However, it is necessary to consider whether the plaintiff's decedent was negligent and whether that negligence was a proximate cause of the accident. Counsel for plaintiff argues that because the plaintiff's decedent was only eleven years old she was incapable of negligence as a matter of law. In support of that argument, counsel cites Howland v. Sears, Roebuck Co. (C.A.6, 1971), 438 F.2d 725, 730, where it was held "that where a minor is between seven and fourteen years of age a rebuttable presumption arises that the minor involved is `incapable' of forming the necessary judgments for self care."

Defendant contends, however, that children in the state of Ohio are held to the standard of care of other children of that age and that the decedent's actions fell below the standard of care that should have been exhibited.

The Ohio Supreme Court has held:

"Children are not chargeable with the same care as persons of mature years. Although children are required to exercise ordinary care to avoid the injuries of which they complain, such care, as applied to them, is that degree of care which children of the same age, education, experience, of ordinary care and prudence, are accustomed to exercise under similar circumstances." Cleveland, Cincinnati, Chicago St. Louis Ry. Co. v. Grambo (1921), 103 Ohio St. 471, 134 N.E. 648, paragraph one of the syllabus. See, also, Cleveland Rolling-Mill Co. v. Corrigan (1889), 46 Ohio St. 283, 20 N.E. 466.

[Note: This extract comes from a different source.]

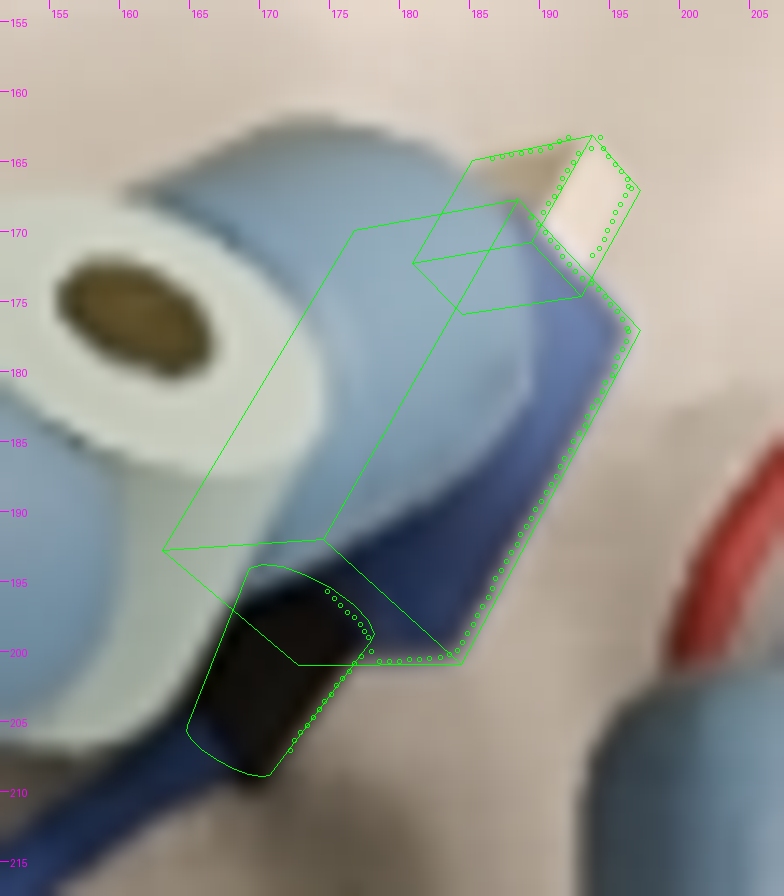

In Englehardt v. Philipps (1939), 136 Ohio St. 73, 74, 15 O.O. 581, 23 N.E.2d 829, 830, paragraph five of the syllabus, the Ohio Supreme Court held:

"While a child is required to exercise for his own safety only such care as children of like age, education, experience and ordinary prudence are accustomed to exercise under the same or similar circumstances, yet it may be assumed that a person of whatever age is able to appreciate the obvious risks incident to any sport or activity in which he may be able to engage with intelligence and proficiency, and must act accordingly."

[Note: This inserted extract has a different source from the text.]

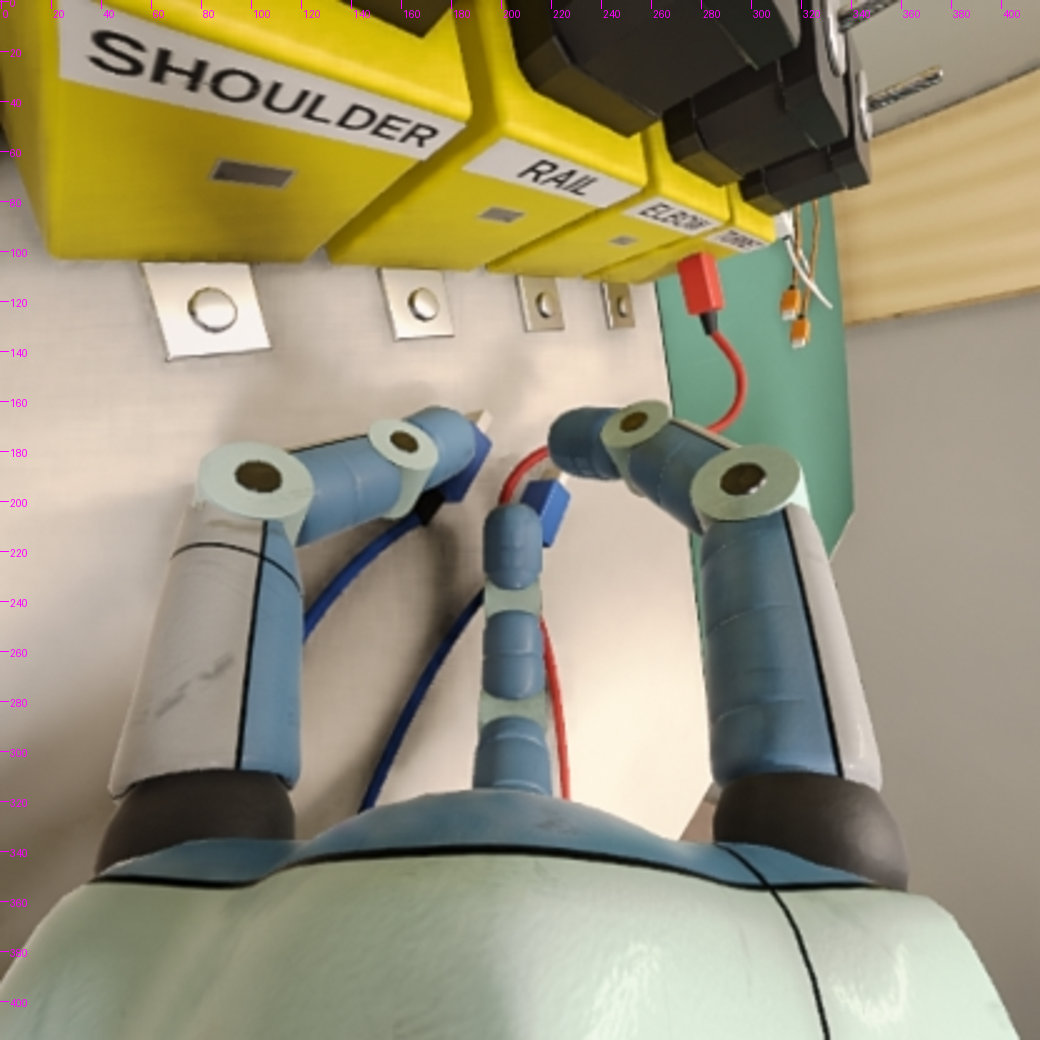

Thus, in Ohio, children who are between the ages of seven and fourteen years are presumptively incapable of negligence. However, that presumption is rebutted where the evidence indicates that the child did not exercise such care as children of like age, education, experience, and prudence are accustomed to exercise under the same or similar circumstances. The evidence in the instant case indicates that the decedent was on the road surface, not the gravel, when she was struck. In addition, the inferences which may be drawn from the testimony of the decedent's companion, Shari Masti (which indicated that the decedent did not, through sound or motion, demonstrate that she saw the vehicle prior to being struck), show that the decedent did not engage in her walk with intelligence and proficiency. The court has also been persuaded by the evidence which indicates that the decedent was experienced in traveling, as a pedestrian, on S.R. 170. Therefore, the court finds that the decedent did not exercise such care as children of like age, education, experience, and prudence. Accordingly, the court further finds that the decedent was negligent in failing to watch for traffic and that her negligence was a proximate cause of the accident.

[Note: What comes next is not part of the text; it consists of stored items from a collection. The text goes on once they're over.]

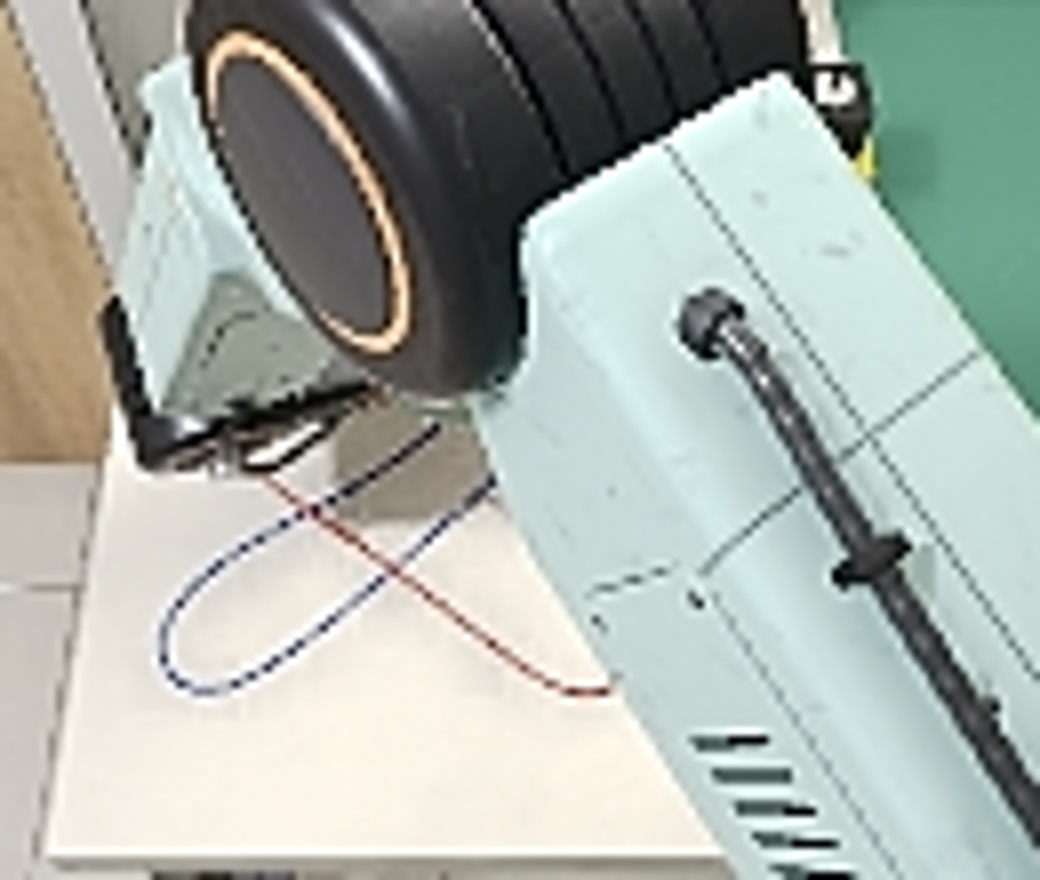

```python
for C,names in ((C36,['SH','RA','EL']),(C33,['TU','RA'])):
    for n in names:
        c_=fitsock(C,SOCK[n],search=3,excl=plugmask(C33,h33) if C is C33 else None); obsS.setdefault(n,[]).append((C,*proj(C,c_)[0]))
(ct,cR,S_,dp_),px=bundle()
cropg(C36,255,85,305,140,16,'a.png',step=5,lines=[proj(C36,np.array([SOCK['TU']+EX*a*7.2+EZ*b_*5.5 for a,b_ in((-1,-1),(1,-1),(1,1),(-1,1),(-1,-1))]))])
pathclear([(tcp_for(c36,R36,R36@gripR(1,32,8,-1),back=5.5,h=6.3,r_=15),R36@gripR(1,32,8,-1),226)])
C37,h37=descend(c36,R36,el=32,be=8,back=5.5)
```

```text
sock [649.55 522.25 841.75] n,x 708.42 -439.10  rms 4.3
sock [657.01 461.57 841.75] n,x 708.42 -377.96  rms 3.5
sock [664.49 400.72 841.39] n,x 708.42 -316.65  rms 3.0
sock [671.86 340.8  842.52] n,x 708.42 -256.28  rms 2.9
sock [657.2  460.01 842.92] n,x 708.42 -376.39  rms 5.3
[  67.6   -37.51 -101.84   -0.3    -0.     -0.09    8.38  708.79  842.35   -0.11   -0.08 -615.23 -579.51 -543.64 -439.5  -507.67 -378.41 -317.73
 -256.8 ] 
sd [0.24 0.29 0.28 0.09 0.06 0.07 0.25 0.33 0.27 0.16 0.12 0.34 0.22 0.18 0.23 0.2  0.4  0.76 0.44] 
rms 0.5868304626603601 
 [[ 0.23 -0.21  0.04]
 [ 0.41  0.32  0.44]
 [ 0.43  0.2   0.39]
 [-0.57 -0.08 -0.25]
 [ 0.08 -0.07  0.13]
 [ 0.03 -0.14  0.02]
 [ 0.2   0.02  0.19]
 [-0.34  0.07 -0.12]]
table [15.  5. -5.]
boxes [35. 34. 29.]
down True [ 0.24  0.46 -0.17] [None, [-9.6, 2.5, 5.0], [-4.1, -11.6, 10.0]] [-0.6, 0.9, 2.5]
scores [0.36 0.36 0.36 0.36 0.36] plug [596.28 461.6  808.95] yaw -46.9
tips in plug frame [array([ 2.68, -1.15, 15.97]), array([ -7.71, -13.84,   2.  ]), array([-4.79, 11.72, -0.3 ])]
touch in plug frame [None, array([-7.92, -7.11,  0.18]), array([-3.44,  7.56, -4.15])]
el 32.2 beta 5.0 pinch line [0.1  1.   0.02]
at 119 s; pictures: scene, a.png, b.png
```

Having determined that both the defendant and the plaintiff's decedent were negligent and that the negligence of both were proximate causes of the accident it is necessary, pursuant to R.C. 2315.19, to compare the negligence of the plaintiff's decedent to that of the defendant. Counsel for the plaintiff argues that R.C. 2315.19 requires a comparison between the negligence of the plaintiff and the negligence of all other persons from whom recovery is sought. Thus, counsel contends that since recovery has been sought, and recovered, from the driver of the car and in view that recovery is now being sought from ODOT, plaintiff's decedent's negligence should be compared to the combined negligence of the driver and ODOT. ODOT, however, contends that the decedent's negligence should only be compared with its negligence, thus precluding an inquiry as to the driver's negligence.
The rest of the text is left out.